Inside the shipping container, Mitzi Gordon was straightening up the art space and clearing out unwanted critters – ants that had wandered by and decided to stay. Outside, facilitator Emily checked on those at the tables and the supply of water and snacks provided to attendees.
At another table, Chris Krampert and his two daughters Caroline and Charlotte and their friend Coral Taylor assembled a puzzle with constellations.
Krampert says they’ve attended and enjoyed other SPACEcraft events. “I had a lot of fun playing at the drum circle and playing the other musical instruments,” he explains with a chuckle.
Around the corner at another table, 79-year-old Elsa Larrea with her husband and daughter Betty, relaxed and chatted while Mrs. Larrea finished coloring a picture. The day out with family was considered a treat since she had suffered a stroke last year and, most recently, was recovering from a broken hip.

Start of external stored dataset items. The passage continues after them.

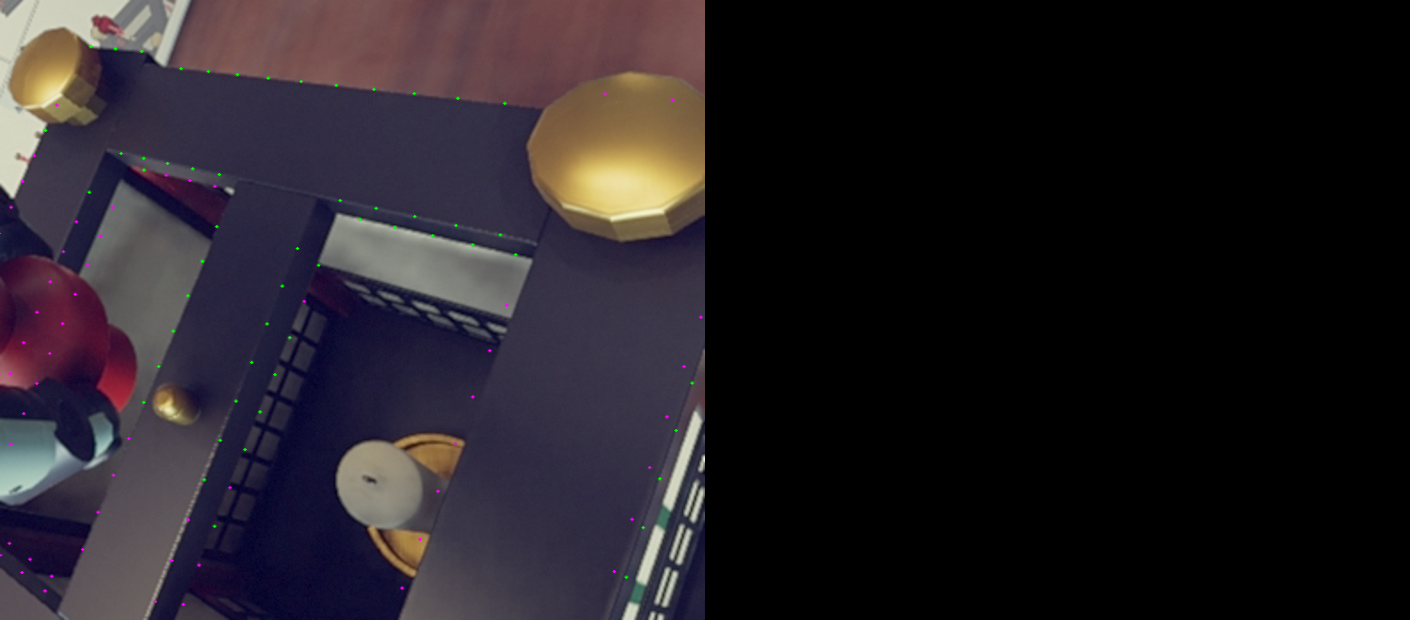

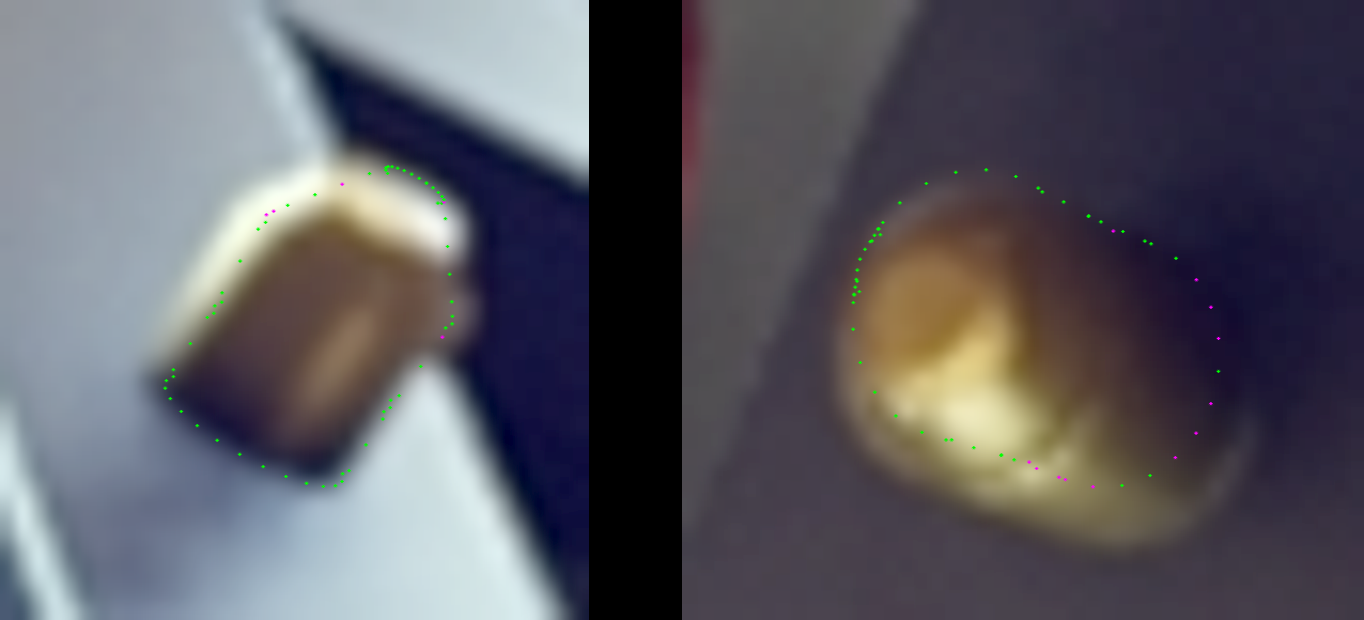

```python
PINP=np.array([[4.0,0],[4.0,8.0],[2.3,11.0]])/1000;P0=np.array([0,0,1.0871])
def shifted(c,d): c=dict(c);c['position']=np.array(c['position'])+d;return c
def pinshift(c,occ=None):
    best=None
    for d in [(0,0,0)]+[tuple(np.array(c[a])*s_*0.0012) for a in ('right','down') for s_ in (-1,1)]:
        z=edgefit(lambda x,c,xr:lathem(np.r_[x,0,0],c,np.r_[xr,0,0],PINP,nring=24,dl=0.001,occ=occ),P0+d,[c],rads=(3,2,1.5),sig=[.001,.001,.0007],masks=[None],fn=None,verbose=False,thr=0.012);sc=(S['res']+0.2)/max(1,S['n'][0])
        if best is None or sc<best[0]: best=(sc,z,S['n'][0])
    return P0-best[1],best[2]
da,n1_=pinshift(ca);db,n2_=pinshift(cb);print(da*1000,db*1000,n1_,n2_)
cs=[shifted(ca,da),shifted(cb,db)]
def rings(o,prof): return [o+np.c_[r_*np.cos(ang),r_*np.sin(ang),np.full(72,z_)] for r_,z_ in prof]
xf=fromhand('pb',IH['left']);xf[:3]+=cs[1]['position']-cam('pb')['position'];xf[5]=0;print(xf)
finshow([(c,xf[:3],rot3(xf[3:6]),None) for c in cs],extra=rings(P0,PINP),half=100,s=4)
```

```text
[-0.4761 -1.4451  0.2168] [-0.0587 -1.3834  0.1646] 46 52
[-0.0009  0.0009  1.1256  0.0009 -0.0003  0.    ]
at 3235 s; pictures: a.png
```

They came to one of the first SPACEcraft events originally for her 4-year-old granddaughter Cadenze (coincidentally it was one of our “Two Happy Ukers” performances!) and found it a “beautiful” family experience. And they’ve kept going to SPACEcraft, traveling with it to the different locations for the opportunity to learn and share creative times with others.
Betty Larrera, an author, has written a children’s book Lucinda’s Magical Yoga Adventures. She’s been invited to read her book at a future SPACEcraft.
*My ukulele group at the time, Three Happy Ukers, had offered to perform to celebrate SPACEcraft’s launch in March 2020. With the pandemic, it didn’t happen. Eventually, my husband and I, Two Happy Ukers, were booked to play at a few of the early events, singalongs and ukulele playalongs, at John Chesnut Park in Palm Harbor, Oldsmar City Hall and Highlander Park in Dunedin.